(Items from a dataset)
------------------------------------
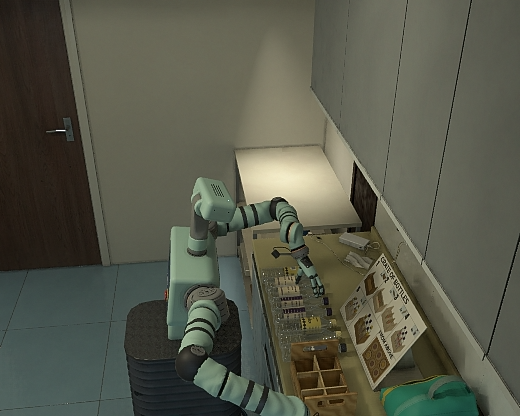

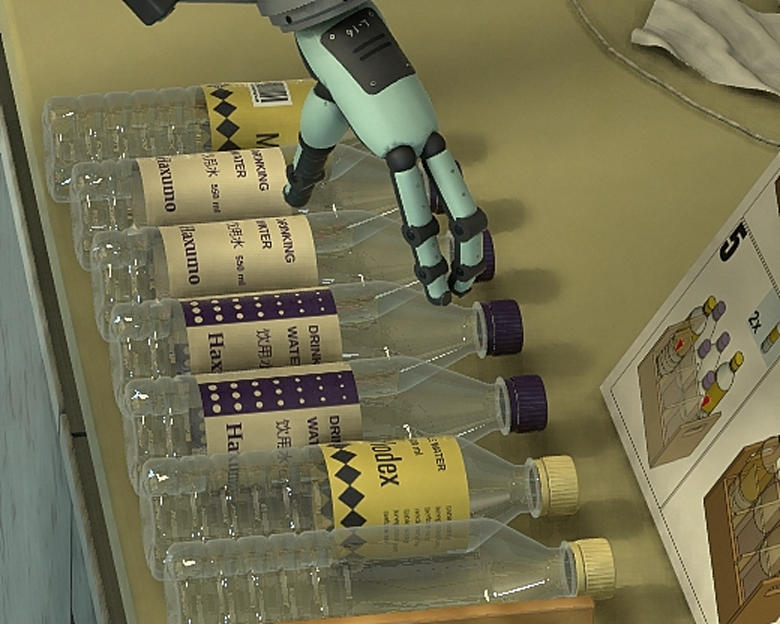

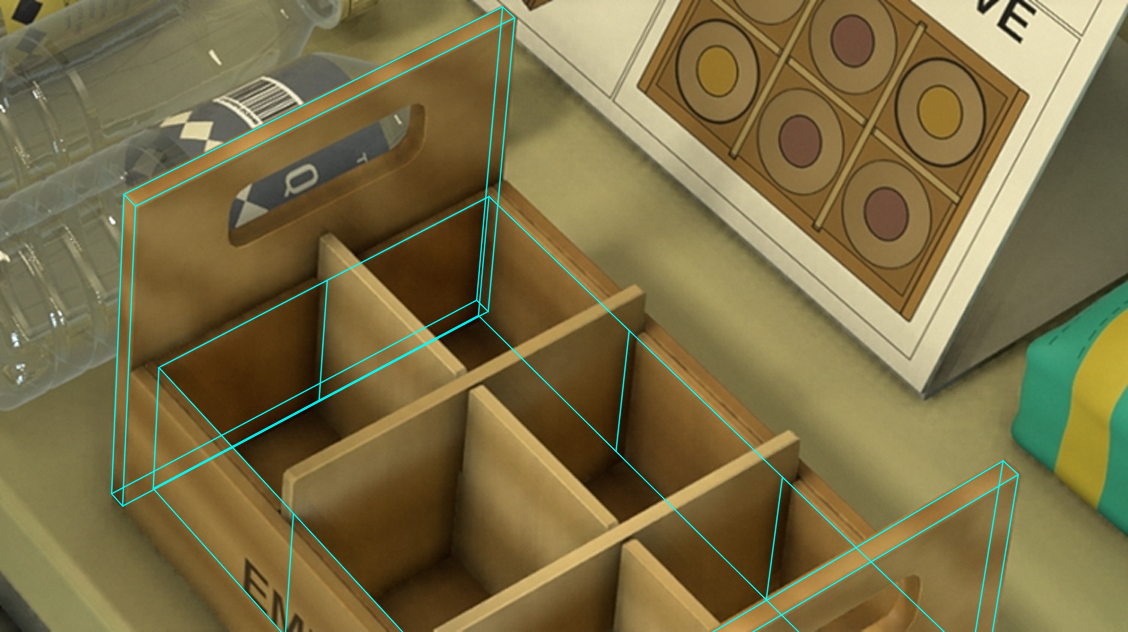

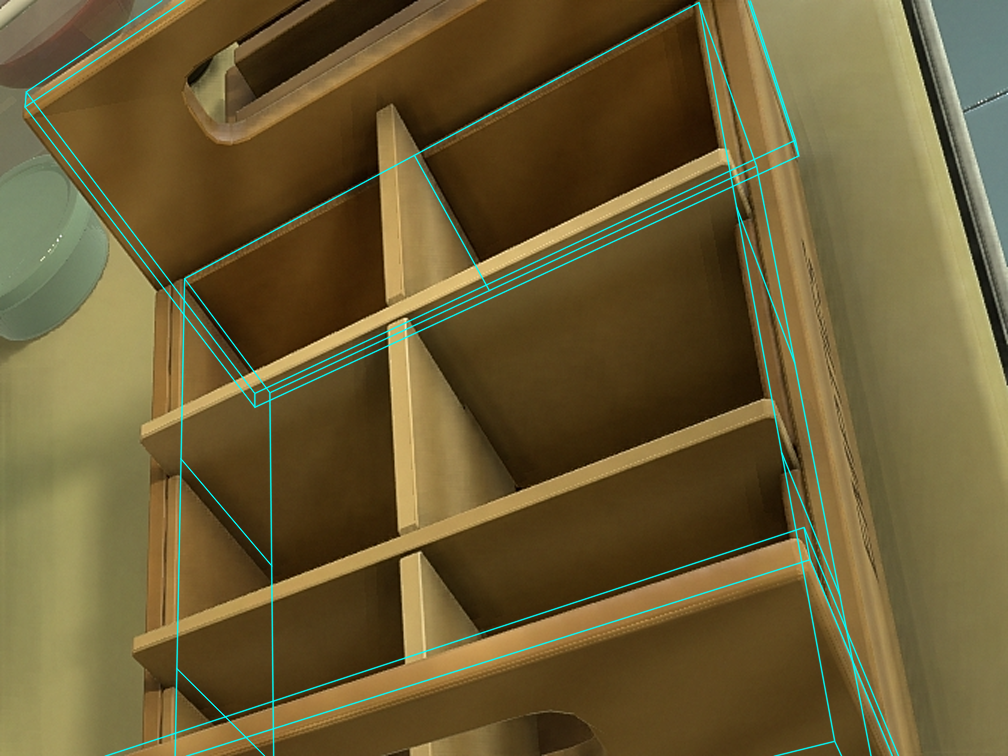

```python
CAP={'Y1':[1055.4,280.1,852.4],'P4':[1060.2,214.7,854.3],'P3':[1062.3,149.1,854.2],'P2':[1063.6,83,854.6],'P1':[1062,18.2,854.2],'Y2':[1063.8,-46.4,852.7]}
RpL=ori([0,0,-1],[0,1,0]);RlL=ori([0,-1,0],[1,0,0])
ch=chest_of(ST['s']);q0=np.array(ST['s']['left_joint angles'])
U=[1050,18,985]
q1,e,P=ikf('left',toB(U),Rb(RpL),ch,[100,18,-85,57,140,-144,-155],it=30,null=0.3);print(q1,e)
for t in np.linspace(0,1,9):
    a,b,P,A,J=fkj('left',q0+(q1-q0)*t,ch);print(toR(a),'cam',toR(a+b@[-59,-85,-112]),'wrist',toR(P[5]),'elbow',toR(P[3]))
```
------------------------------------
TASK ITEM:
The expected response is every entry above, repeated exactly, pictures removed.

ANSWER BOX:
```python
CAP={'Y1':[1055.4,280.1,852.4],'P4':[1060.2,214.7,854.3],'P3':[1062.3,149.1,854.2],'P2':[1063.6,83,854.6],'P1':[1062,18.2,854.2],'Y2':[1063.8,-46.4,852.7]}
RpL=ori([0,0,-1],[0,1,0]);RlL=ori([0,-1,0],[1,0,0])
ch=chest_of(ST['s']);q0=np.array(ST['s']['left_joint angles'])
U=[1050,18,985]
q1,e,P=ikf('left',toB(U),Rb(RpL),ch,[100,18,-85,57,140,-144,-155],it=30,null=0.3);print(q1,e)
for t in np.linspace(0,1,9):
    a,b,P,A,J=fkj('left',q0+(q1-q0)*t,ch);print(toR(a),'cam',toR(a+b@[-59,-85,-112]),'wrist',toR(P[5]),'elbow',toR(P[3]))
```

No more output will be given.